Case ID: ga-app_40/html/0573-01.html
Source: Caselaw Access Project
Author: {"author": "Bell, J.", "license": "Public Domain", "url": "https://static.case.law/"}
Date Created: 2024-08-24T03:29:51.129683

19583.
    Pope v. Harper.
    Decided November 15, 1929.
    
      W. A. Slaion, for plaintiff in error, liarle Norman, contra.
   Bell, J.

1. “Contracts of dual agency are not void per se, but only so ■when the fact that the agent represented both parties was not known to each.” Red Cypress Lumber Co. v. Perry, 118 Ga. 876 (45 S. E. 674): While such an agency requires the consent of each principal in order to legalize its dual character, yet, where the fact that the agent is representing several principals is known to each and they go forward with the transaction without objecting, their consent will be implied both as between themselves and as to such agent. Winer v. Flournoy Realty Co., 27 Ga. App. 87 (3) (107 S. E. 398); Ramey v. Sturgeon, 17 Ga.
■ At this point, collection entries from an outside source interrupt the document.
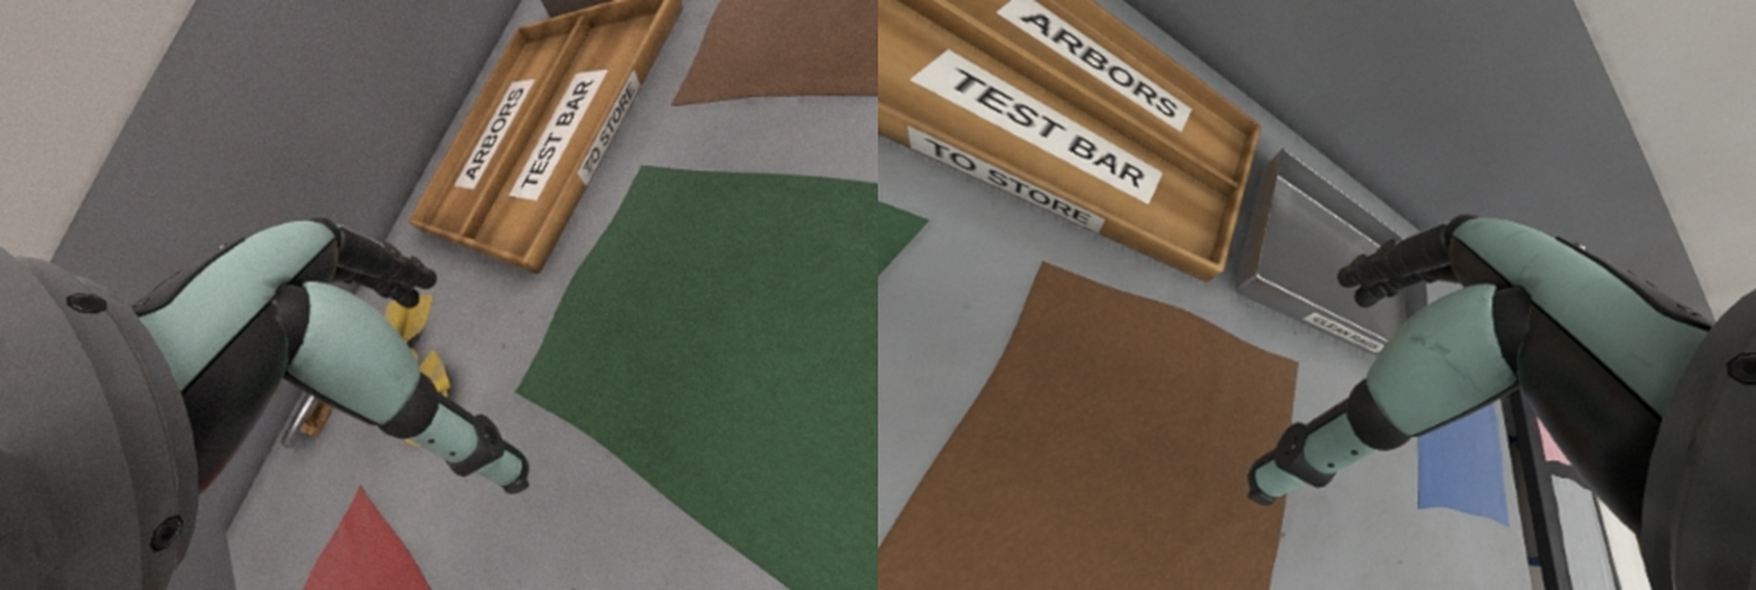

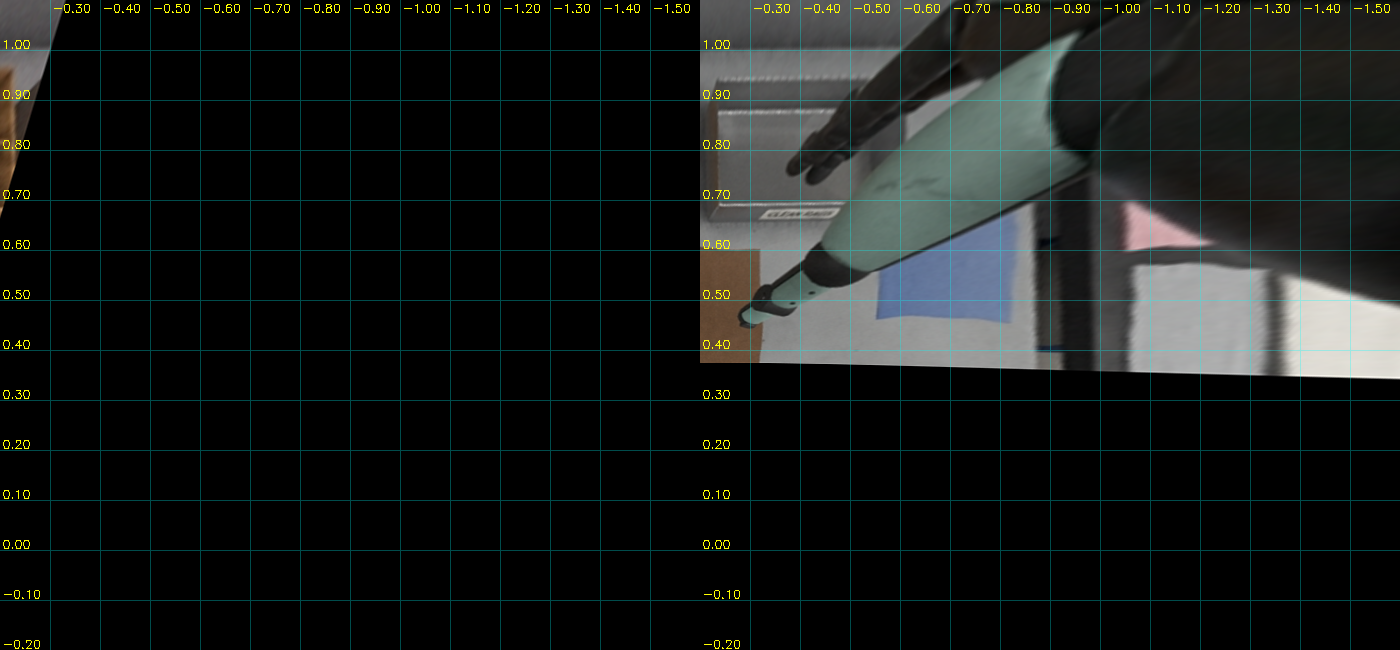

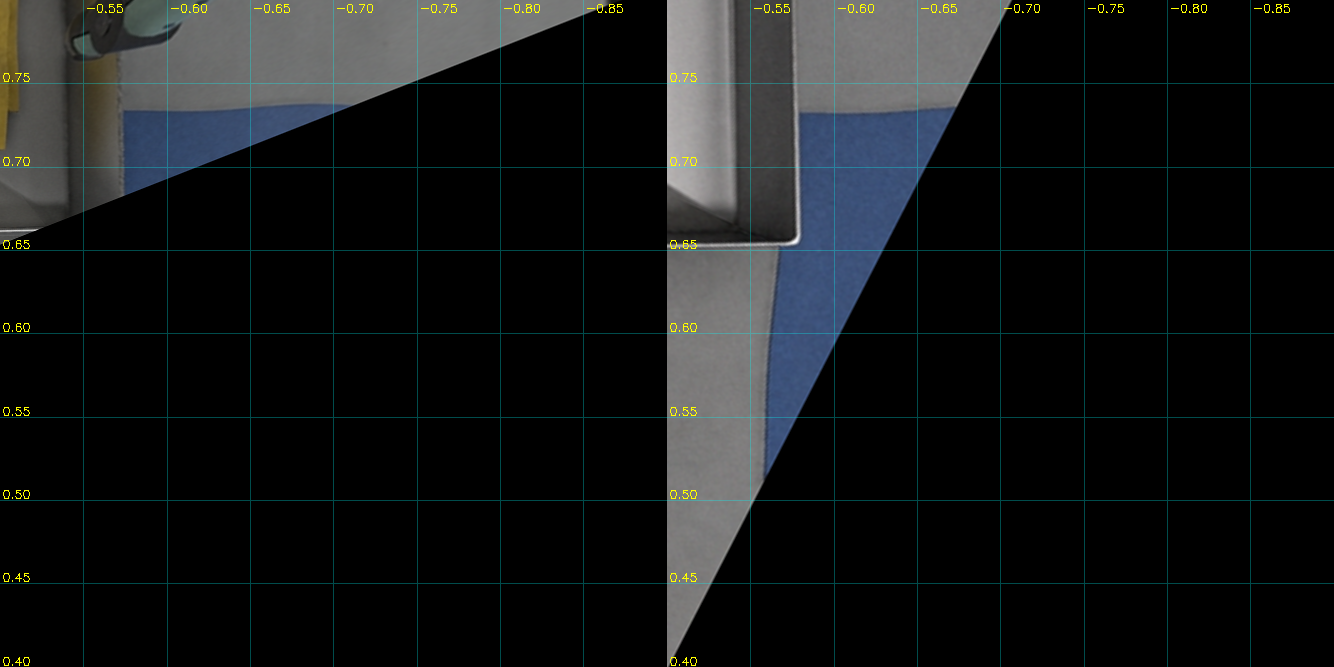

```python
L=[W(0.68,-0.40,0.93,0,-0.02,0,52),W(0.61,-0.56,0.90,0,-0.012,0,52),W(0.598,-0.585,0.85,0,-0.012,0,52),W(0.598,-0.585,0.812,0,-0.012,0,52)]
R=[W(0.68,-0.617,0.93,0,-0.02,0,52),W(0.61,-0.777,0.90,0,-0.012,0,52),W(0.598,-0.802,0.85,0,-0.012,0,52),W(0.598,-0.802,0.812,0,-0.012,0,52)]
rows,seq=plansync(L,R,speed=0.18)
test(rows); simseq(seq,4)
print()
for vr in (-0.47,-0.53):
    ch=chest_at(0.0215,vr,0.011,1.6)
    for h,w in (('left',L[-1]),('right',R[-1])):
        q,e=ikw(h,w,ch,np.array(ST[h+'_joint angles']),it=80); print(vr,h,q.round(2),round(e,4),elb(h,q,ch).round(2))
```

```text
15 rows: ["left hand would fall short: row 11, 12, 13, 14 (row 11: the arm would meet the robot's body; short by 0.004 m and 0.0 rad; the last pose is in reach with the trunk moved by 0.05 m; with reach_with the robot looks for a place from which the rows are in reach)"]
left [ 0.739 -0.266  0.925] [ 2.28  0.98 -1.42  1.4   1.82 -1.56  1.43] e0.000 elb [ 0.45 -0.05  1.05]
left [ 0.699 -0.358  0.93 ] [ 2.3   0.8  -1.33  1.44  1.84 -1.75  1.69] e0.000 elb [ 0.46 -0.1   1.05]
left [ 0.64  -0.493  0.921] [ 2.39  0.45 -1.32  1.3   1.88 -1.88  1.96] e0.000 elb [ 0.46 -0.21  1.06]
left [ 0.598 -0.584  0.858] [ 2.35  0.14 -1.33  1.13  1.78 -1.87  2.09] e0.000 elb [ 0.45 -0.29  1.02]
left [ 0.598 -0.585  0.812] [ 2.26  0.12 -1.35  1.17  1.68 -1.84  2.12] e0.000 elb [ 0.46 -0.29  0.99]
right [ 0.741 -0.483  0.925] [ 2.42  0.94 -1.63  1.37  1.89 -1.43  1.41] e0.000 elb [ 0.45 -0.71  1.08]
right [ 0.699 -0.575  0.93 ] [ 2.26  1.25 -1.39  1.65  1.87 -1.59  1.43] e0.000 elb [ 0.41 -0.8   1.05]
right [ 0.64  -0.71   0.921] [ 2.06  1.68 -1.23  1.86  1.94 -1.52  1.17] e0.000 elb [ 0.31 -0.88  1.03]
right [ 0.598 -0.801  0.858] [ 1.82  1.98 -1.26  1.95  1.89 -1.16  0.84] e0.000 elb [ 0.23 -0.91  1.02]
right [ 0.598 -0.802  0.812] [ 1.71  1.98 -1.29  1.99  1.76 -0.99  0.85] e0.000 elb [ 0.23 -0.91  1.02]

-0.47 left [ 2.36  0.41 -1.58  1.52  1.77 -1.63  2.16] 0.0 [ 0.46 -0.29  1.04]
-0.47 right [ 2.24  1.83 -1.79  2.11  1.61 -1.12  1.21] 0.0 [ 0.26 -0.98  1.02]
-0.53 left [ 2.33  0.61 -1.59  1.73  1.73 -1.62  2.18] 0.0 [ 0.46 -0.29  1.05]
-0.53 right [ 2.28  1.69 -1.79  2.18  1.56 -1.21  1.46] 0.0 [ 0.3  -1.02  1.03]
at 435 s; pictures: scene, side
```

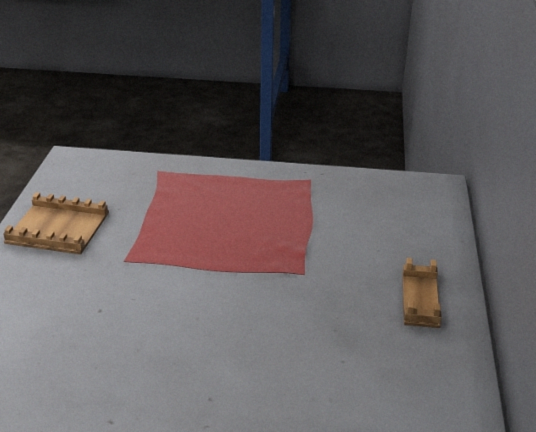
App. 292 (86 S. E. 660) ; Ballew v. Ware, 16 Ga. App. 149 (84 S. E. 597); F. & W. Grand Stores v. Eiseman, 160 Ga. 321 (4) (127 S. E. 872) ; Napier v. Adams, 166 Ga. 403 (2) (143 S. E. 566). The charge of the court was in accordance with these principles and was not erroneous.
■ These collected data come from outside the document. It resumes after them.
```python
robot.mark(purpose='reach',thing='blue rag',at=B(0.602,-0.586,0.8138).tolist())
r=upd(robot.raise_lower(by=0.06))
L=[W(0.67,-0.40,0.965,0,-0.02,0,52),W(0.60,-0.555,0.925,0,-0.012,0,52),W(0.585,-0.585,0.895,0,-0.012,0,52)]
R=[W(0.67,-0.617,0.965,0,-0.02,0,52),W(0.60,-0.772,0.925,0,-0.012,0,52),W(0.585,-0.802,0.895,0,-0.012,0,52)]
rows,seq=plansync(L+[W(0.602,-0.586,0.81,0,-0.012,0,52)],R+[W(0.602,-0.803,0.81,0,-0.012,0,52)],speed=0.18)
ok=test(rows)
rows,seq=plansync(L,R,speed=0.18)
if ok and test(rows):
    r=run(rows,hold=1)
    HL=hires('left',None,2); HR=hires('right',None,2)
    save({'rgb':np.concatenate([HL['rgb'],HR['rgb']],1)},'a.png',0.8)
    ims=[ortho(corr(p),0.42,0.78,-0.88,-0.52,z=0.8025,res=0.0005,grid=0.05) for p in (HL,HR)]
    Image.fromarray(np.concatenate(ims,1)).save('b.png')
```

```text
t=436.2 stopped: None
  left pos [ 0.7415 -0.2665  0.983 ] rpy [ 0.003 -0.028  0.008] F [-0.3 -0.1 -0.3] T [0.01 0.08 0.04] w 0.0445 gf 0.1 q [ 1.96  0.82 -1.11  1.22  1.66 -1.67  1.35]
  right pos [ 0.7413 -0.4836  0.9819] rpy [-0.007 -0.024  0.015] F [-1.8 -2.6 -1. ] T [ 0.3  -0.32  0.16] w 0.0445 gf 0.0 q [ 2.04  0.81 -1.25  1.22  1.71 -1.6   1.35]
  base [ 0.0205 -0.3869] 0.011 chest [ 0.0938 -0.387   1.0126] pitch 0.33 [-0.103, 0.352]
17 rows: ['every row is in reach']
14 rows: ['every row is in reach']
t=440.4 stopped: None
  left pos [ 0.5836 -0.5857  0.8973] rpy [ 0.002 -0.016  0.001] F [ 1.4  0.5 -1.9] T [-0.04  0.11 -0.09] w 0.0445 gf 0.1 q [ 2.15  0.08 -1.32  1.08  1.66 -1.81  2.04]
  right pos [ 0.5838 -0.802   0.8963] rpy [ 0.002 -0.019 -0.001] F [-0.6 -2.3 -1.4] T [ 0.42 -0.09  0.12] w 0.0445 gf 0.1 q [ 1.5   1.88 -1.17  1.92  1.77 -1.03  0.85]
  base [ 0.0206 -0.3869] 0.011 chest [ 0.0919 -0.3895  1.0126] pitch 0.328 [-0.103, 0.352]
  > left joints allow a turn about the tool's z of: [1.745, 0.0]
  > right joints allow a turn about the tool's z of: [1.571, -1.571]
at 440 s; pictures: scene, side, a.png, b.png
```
2. The testimony of a party must be construed most strongly against him when it is vague, equivocal, or self-contradictory. Hogan v. Gilbert, 27 Ga. App. 444 (3) (108 S. E. 625) ; Shepard v. Chappell, 29 Ga. App. 6 (2) (113 S. E. 23); Rhodes v. Gunn, 34 Ga. App. 115 (3) (128 S. E. 213).

3. In this suit to recover an amount as commissions alleged to be due to the plaintiff as broker by the defendant as purchaser in a transaction wherein the defendant purchased lands from a third person, it being-shown by the plaintiff’s own testimony, without dispute, that the defendant agreed to pay the commissions only upon condition that the plaintiff as broker would step aside and allow the defendant to negotiate directly and singly with the owner, in the hope of obtaining a lower price than that named by the plaintiff, and that the plaintiff breached this condition by immediately writing to the owner that he had sold the lands to the defendant at the price so named, the plaintiff was not entitled to recover, and the verdict in his favor should have been set aside on the defendant’s motion for a new trial. Civil Code (1910), §§ 4223, 4224; Schmidt v. Mitchell, 117 Ga. 6 (4) (43 S. E. 371) ; Loewenherz v. Weil, 33 Ga. App. 760 (2) (127 S. E. 883).

Judgment reversed.

Jenkins, P. J., and Stephens, J., concur.